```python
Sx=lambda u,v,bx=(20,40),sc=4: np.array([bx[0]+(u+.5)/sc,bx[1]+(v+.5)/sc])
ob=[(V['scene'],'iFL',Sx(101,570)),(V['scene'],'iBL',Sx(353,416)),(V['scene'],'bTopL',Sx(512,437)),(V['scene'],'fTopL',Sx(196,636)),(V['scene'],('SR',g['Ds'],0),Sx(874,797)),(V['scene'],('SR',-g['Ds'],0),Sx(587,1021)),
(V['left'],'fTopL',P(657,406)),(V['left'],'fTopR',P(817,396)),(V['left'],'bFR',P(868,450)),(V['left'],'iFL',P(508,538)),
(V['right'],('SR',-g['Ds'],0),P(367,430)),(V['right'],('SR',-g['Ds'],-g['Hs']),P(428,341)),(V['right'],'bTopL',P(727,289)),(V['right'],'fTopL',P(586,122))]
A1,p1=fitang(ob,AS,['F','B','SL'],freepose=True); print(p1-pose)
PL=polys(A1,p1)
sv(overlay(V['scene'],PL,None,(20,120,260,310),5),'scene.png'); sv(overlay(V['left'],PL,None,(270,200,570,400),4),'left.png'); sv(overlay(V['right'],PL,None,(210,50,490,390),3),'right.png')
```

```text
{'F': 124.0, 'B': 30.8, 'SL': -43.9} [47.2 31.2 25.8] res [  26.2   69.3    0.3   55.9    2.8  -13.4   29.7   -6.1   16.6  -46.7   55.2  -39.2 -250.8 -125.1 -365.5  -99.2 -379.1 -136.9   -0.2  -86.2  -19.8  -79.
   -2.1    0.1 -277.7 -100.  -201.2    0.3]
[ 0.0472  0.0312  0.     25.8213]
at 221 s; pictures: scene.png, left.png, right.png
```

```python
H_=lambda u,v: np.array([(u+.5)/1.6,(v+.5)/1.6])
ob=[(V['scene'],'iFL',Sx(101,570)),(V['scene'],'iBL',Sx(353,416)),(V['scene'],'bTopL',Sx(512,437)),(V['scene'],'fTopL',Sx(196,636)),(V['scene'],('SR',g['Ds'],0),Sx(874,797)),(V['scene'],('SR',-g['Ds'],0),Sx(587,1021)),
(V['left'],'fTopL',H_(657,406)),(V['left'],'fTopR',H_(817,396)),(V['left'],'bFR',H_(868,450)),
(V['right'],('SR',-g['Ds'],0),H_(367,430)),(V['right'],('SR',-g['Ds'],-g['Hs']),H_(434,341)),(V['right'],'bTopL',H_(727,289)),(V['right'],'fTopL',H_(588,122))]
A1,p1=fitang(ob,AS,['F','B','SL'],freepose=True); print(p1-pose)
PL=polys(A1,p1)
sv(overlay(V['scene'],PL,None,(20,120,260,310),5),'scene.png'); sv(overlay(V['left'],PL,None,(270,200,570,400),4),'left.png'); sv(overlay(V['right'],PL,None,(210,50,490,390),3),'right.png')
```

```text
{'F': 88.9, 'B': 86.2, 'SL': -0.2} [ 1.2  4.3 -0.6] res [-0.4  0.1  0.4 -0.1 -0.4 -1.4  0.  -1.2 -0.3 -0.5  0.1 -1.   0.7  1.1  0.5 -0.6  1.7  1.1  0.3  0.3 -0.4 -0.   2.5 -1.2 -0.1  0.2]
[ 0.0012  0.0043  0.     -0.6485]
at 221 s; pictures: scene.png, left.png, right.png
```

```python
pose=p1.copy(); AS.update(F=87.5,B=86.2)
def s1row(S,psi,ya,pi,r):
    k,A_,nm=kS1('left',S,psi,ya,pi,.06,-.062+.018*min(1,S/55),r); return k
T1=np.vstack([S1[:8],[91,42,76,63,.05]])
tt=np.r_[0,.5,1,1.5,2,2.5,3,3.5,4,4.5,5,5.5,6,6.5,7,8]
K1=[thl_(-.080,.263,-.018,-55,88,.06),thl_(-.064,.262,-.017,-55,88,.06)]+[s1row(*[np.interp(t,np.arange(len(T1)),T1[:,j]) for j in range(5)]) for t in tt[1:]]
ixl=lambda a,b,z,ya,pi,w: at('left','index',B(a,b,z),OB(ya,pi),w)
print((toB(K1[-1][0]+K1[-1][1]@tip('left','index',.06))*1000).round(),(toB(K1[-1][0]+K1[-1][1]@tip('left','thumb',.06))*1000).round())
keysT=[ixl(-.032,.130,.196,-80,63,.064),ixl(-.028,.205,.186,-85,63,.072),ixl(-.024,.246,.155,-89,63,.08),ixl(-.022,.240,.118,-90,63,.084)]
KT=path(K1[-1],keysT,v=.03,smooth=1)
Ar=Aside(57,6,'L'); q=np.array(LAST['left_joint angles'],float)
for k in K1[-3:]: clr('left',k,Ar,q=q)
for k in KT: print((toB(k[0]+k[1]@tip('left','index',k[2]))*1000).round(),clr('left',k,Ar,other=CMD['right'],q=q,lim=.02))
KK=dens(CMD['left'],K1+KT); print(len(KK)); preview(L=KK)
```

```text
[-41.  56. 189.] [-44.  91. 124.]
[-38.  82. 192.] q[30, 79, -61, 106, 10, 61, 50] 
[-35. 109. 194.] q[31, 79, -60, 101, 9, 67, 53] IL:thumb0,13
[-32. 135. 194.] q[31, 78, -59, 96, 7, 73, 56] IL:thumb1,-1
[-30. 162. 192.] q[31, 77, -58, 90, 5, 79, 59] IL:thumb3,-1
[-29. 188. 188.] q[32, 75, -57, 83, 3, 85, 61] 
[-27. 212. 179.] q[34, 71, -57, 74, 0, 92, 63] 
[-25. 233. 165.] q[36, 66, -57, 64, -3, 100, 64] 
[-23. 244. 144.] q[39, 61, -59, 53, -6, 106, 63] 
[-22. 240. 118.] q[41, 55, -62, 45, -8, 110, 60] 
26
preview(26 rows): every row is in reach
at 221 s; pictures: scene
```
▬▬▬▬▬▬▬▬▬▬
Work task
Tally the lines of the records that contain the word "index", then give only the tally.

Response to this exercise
3